Rupee’s Slide to Record Drags Down Bonds, Most Indian StocksJeanette Rodrigues, Rajhkumar K Shaaw and V. Ramakrishnan
India’s rupee sank to a record as investors favored the dollar on speculation U.S. policy makers will curb asset purchases, triggering concern about inflation in a nation that imports about 80 percent of its oil.
The rupee’s largest drop in more than 20 months dragged down the country’s bonds and most stocks on speculation the central bank will refrain from lowering borrowing costs this month. There is no need for the government to intervene to support the currency and the “panic” in the market is “unwarranted” as the drop is in line with other counterparts, Economic Affairs Secretary Arvind Mayaram said in New Delhi today. The Dollar Index rose for a second day and the greenback has gained against 21 of 24 emerging-market currencies in 2013.
“The rupee depreciation is partly due to the strengthening dollar overseas and India’s weak domestic fundamentals,” said Nick Verdi, a strategist at Barclays Plc in Singapore. “It will play a part in inflationary expectations and if the inflation data this week surprises on the upside, the market will get more nervous about a rate cut this month.”
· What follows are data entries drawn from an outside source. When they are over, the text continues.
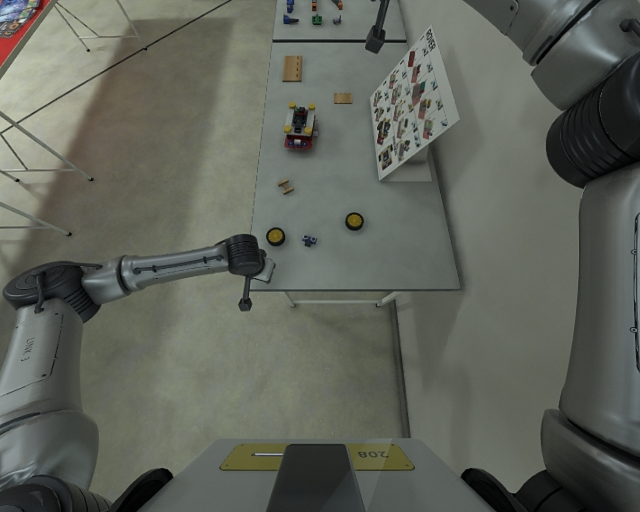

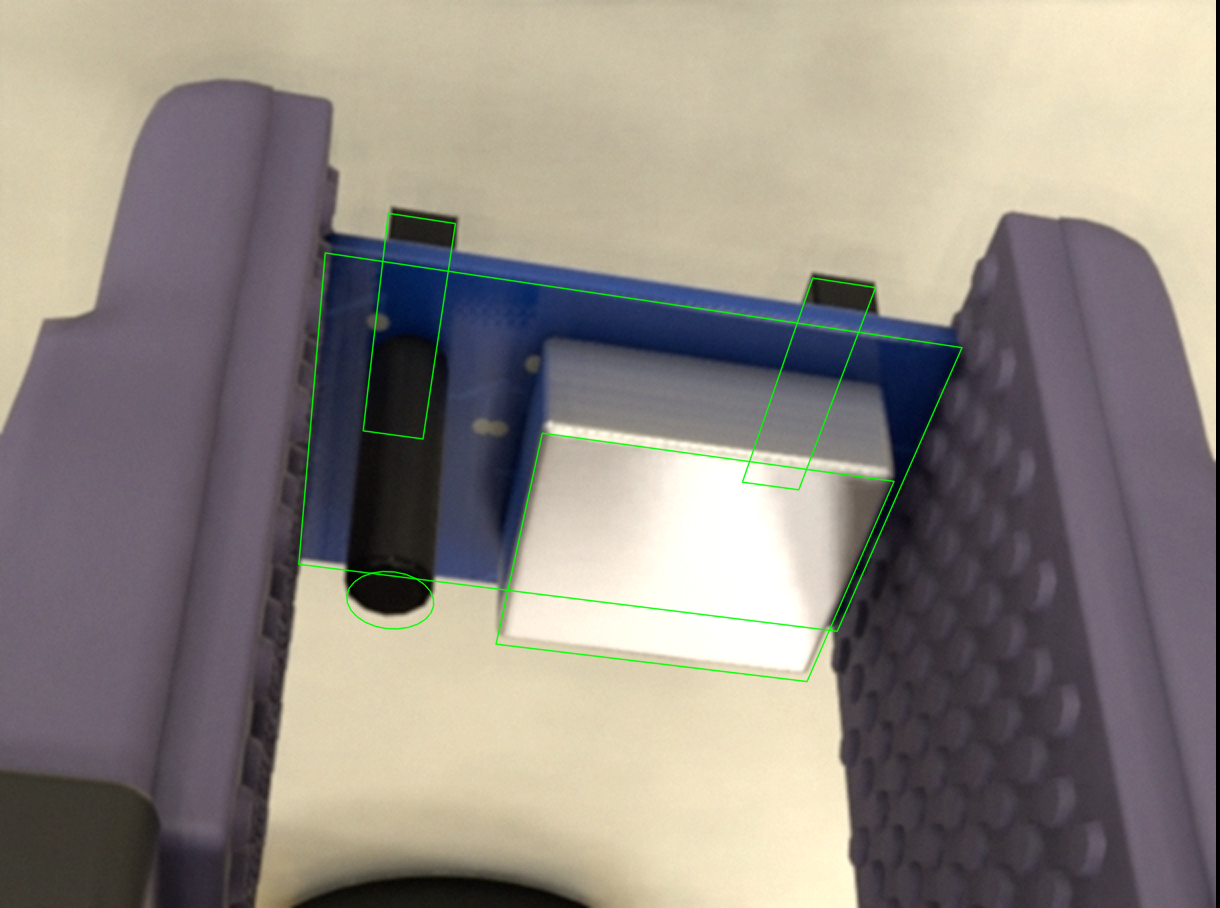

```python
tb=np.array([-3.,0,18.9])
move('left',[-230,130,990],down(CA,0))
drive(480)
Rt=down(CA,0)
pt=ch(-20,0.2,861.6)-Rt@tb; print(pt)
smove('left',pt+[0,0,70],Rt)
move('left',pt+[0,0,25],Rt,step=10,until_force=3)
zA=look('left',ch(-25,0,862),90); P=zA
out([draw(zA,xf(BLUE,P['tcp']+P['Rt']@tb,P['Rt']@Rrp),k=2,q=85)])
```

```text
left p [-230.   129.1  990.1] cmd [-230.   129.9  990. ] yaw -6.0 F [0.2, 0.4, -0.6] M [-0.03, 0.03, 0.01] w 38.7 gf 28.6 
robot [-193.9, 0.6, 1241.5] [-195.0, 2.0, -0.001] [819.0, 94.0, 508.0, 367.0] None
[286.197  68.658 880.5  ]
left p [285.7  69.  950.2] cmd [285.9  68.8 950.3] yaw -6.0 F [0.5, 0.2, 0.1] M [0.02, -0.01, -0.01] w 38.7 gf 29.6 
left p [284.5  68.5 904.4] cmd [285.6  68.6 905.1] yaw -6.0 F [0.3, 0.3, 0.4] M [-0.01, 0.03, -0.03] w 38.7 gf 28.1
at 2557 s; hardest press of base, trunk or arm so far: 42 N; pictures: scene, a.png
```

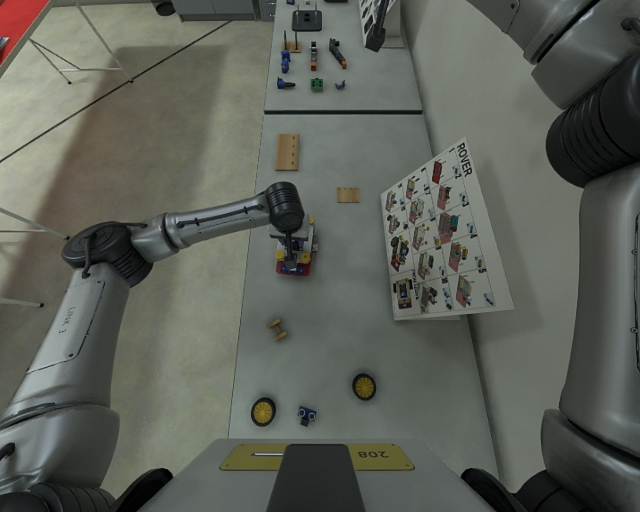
The rupee slumped 1.8 percent to 58.1375 per dollar in Mumbai, the sharpest fall since September 2011, data compiled by Bloomberg show. It touched 58.1625, surpassing the previous record low of 57.3275 set in June 2012. One-month implied volatility, a gauge of expected moves in the exchange rate used to price options, rose 116 basis points, or 1.16 percentage point, to 10.19 percent.
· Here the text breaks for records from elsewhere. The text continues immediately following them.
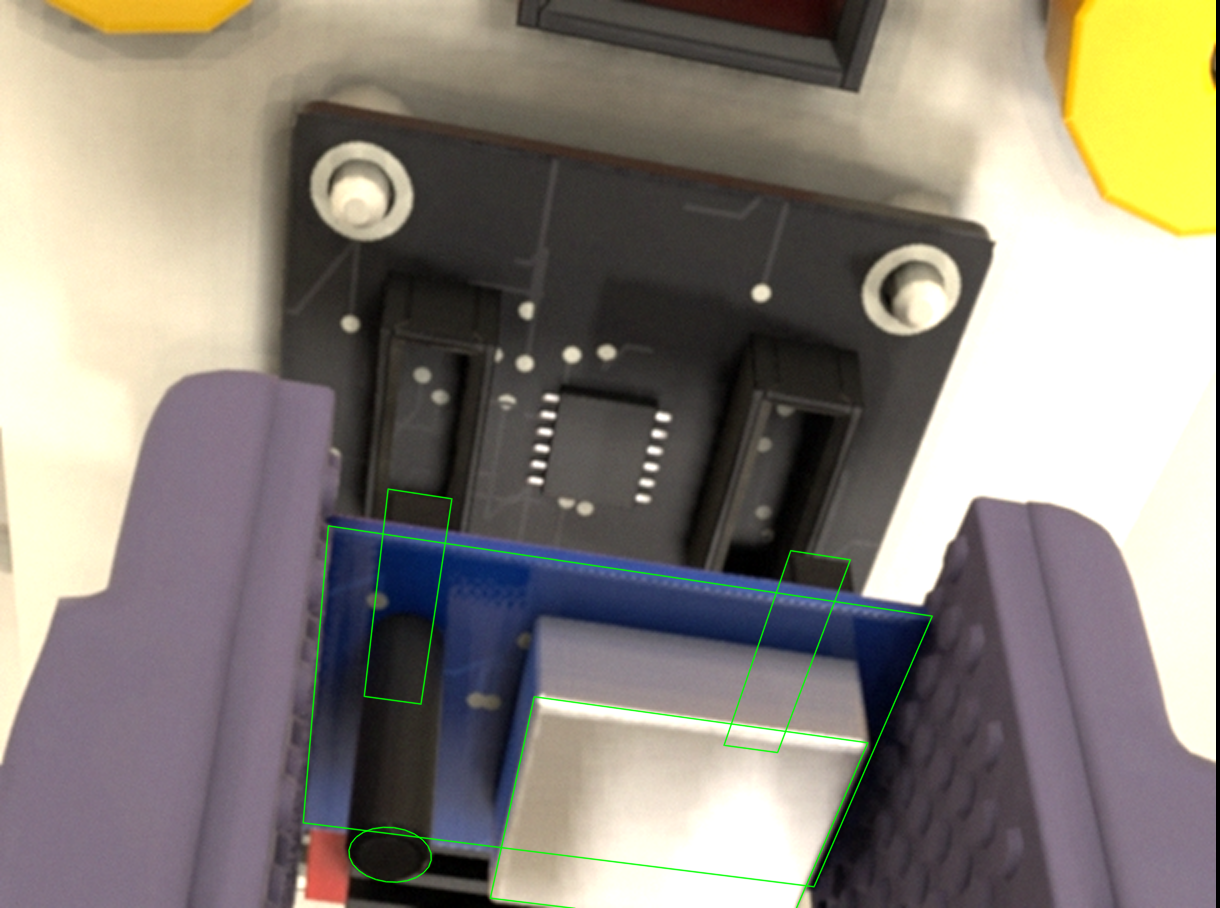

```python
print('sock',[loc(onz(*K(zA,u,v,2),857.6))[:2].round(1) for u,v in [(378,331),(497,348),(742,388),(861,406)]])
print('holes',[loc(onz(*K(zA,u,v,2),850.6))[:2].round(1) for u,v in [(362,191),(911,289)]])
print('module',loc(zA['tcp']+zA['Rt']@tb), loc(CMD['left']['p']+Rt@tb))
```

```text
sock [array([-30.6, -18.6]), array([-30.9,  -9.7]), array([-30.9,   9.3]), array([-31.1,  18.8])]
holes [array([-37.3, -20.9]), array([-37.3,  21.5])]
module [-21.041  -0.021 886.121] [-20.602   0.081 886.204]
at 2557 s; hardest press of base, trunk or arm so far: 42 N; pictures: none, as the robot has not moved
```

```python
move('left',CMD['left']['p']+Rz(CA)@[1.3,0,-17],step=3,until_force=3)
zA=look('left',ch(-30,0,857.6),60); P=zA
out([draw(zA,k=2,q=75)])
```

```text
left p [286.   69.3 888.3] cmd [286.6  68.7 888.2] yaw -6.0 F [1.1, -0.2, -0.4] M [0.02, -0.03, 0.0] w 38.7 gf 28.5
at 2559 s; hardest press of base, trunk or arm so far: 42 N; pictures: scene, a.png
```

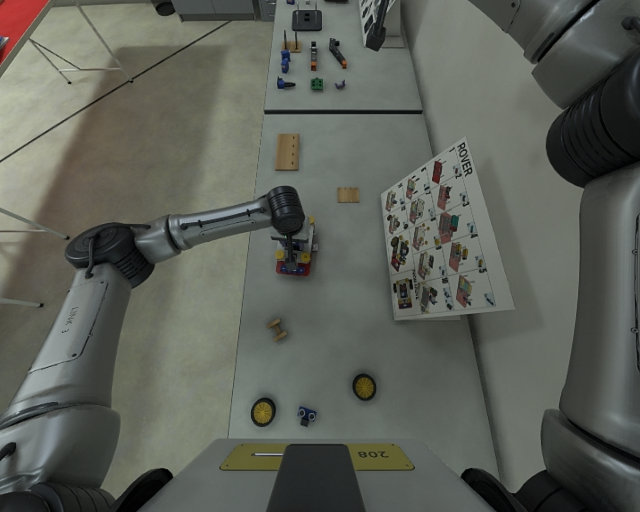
A report last week showed American employers took on 175,000 workers in May, more than the 163,000 median forecast in a Bloomberg survey. Federal Reserve Chairman Ben S. Bernanke, in recent testimony to Congress, said that the Fed “could” scale back its bond-buying program if the employment outlook shows “sustainable improvement.”
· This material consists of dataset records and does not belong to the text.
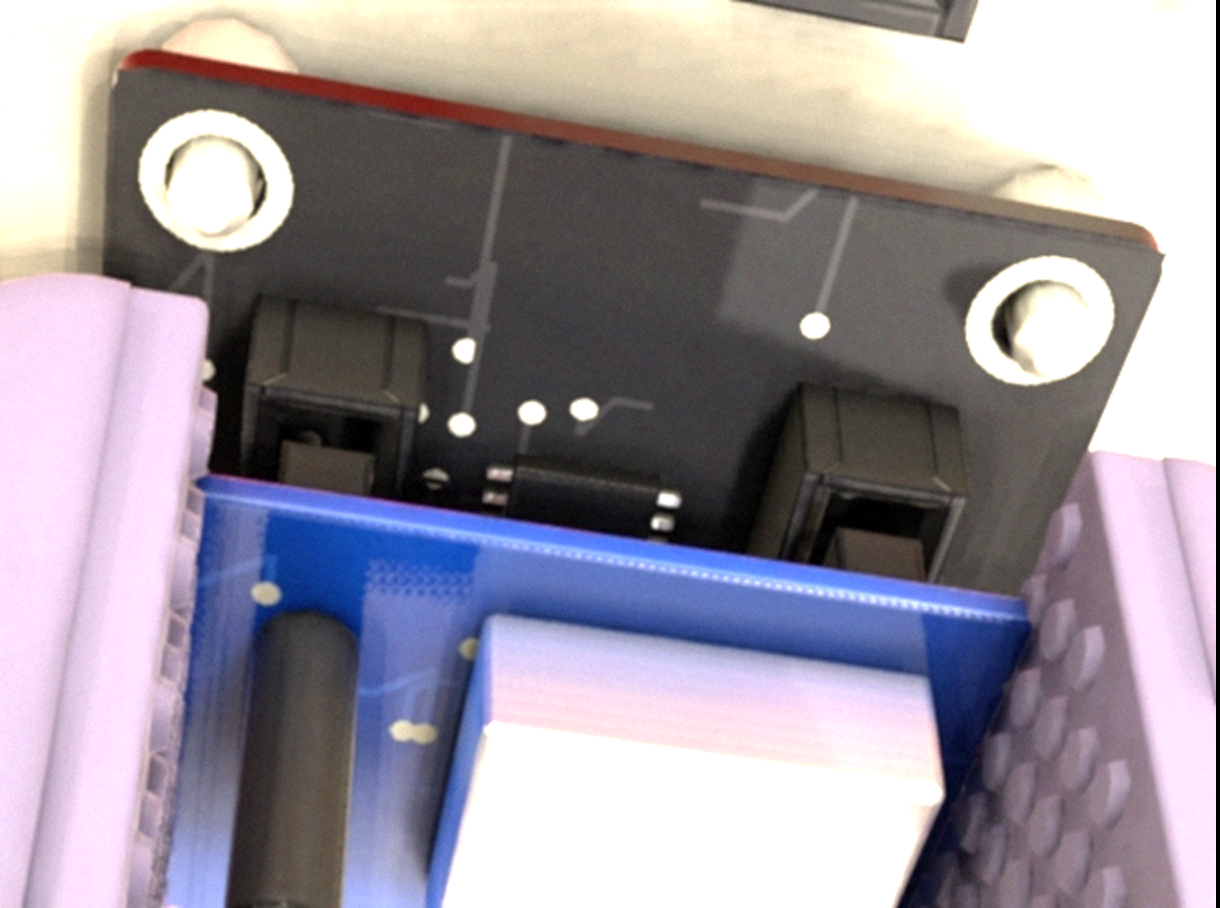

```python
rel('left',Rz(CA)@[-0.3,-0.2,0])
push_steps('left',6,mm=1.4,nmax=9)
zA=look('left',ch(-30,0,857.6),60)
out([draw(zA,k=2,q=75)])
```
The monetary authority is buying $85 billion of Treasury and mortgage bonds each month, and any reduction could reduce inflows into emerging markets and leave the rupee vulnerable to a record current-account deficit.
India’s bonds fell for a fourth day. The Reserve Bank of India, which has cut the repurchase rate by 75 basis points this year, will keep it at 7.25 percent at its June 17 review, according to 10 of 18 analysts in a Bloomberg survey. Eight see no change.
“Bonds will remain subdued as the currency’s sharp fall is likely to pressure inflation and make the central bank focus on external stability,” said Arvind Chari, a senior fund manager at Quantum Asset Management Co. in Mumbai. “We may see a status quo on interest rates for some time.”
The yield on the 7.16 percent government debt due May 2023 rose four basis points to 7.28 percent, according to the central bank’s trading system. The yield on the 8.15 percent note due June 2022 climbed nine basis points to 7.49 percent.
Consumer prices probably increased 9.05 percent in May, according to a Bloomberg survey of economists before the data is published on June 12, holding above 9 percent for the fifteenth straight month.
Fifteen stocks fell and 14 advanced on the benchmark S&P BSE Sensex, which added less than 0.1 percent to 19,441.07 at the close. Volume on the 30-stock measure was 29 percent less than the 30-day average. The 14-member S&P BSE Bankex lost 1.1 percent to the lowest level in almost two months. The broader S&P BSE 200 Index lost 0.4 percent to a six-week low.
“The chance of a rate cut next week appears dim as a weak rupee means we are importing inflation,” said D.K. Aggarwal, chairman of New Delhi-based SMC Investments & Advisors. “The Reserve Bank is in a fix on whether to drive investment or curb inflation.” The good news on the monsoon is being checkmated by the weakness in the rupee.’’
“I think this is panic in the market, which is unwarranted because it started with the misinterpretation of what the Federal Reserve chairman had spoken of in terms of quantitative easing,” Economic Affairs Secretary Mayaram said in New Delhi. “They have now more than clarified that this is not imminent,” he said. “This will settle down in a while.”
Three-month onshore rupee forwards slid 1.5 percent to 58.84 per dollar, according to data compiled by Bloomberg. Offshore non-deliverable contracts dropped 1.1 percent to 58.90. Forwards are agreements to buy or sell assets at a set price and date. Non-deliverable contracts are settled in dollars.